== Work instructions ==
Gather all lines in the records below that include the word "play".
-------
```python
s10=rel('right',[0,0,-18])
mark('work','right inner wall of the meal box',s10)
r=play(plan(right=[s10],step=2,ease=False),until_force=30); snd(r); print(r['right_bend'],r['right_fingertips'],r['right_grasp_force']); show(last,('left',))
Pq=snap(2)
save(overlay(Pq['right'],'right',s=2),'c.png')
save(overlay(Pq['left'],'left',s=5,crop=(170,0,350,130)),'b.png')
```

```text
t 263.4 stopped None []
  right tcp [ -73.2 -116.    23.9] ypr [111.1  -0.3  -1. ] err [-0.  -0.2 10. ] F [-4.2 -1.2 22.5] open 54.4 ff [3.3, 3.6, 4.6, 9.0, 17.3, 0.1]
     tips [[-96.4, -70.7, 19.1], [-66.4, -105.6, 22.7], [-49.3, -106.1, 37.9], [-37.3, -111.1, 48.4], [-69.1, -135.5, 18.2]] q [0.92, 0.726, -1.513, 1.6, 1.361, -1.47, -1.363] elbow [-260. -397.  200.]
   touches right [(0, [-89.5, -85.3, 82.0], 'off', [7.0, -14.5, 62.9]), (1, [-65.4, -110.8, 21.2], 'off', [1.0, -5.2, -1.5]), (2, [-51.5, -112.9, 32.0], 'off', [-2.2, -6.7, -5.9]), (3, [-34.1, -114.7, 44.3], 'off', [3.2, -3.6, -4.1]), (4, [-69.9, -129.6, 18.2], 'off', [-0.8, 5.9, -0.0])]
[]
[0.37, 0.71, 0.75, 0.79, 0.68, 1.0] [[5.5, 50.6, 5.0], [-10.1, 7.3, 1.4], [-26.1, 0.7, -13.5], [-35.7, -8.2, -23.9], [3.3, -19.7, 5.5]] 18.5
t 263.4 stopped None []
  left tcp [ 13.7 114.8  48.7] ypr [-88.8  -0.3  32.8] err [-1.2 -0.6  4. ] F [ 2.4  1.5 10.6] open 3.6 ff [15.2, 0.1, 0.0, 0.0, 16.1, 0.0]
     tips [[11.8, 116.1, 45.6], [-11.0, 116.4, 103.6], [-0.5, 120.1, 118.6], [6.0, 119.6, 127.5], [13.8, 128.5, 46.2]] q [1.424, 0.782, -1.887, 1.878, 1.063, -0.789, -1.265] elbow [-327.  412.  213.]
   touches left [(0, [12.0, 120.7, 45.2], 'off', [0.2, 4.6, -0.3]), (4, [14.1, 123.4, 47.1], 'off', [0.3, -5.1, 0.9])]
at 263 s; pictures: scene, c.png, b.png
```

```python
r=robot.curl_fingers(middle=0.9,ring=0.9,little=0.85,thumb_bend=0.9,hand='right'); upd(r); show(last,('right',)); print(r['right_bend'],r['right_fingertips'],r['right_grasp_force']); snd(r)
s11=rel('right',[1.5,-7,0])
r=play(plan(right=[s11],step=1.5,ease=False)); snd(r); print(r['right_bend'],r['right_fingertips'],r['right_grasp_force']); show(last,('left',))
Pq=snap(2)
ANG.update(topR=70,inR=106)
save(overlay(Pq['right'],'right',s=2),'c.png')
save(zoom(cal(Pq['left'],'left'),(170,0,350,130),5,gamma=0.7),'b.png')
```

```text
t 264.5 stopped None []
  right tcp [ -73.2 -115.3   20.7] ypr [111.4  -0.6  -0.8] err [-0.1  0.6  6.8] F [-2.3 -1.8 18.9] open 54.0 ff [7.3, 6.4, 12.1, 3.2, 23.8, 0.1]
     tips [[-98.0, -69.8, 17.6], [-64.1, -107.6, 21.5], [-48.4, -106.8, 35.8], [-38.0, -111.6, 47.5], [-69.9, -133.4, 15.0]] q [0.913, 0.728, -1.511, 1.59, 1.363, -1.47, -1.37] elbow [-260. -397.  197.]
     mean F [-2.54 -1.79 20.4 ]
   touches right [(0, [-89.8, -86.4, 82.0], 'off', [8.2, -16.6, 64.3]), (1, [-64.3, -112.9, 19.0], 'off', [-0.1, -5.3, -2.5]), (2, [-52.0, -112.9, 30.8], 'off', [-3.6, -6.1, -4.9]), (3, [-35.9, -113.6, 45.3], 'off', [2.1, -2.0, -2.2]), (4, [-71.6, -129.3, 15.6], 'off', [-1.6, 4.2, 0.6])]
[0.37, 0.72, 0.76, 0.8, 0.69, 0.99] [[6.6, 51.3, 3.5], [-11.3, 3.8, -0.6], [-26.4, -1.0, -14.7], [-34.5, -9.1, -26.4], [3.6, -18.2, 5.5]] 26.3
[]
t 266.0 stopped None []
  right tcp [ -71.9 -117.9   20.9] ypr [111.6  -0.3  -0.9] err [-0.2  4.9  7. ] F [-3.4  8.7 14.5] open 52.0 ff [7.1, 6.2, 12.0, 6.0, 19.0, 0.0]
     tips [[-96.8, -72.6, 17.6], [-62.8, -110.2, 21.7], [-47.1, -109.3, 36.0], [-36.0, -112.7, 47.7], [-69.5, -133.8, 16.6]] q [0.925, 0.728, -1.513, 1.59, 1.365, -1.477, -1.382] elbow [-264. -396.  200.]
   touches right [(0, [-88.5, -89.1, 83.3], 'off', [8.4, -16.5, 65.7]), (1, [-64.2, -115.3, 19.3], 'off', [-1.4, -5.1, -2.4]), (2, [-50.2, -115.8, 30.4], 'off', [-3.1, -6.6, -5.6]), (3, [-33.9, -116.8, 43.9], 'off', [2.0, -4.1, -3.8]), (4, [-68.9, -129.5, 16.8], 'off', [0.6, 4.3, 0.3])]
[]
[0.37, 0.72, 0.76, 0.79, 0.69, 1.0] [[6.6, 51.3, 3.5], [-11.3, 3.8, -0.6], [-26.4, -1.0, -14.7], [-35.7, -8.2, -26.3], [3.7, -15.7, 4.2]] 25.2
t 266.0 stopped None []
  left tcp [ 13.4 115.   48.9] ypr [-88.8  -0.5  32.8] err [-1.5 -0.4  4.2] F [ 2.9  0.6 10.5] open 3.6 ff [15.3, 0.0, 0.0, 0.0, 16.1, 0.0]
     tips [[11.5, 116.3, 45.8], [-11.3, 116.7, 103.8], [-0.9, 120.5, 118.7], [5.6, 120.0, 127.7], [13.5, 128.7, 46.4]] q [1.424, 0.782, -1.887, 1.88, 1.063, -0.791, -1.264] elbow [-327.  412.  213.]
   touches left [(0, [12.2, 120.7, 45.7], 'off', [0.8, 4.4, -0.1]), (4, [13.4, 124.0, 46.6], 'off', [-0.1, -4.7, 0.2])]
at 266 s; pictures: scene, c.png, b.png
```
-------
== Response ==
r=play(plan(right=[s10],step=2,ease=False),until_force=30); snd(r); print(r['right_bend'],r['right_fingertips'],r['right_grasp_force']); show(last,('left',))
r=play(plan(right=[s11],step=1.5,ease=False)); snd(r); print(r['right_bend'],r['right_fingertips'],r['right_grasp_force']); show(last,('left',))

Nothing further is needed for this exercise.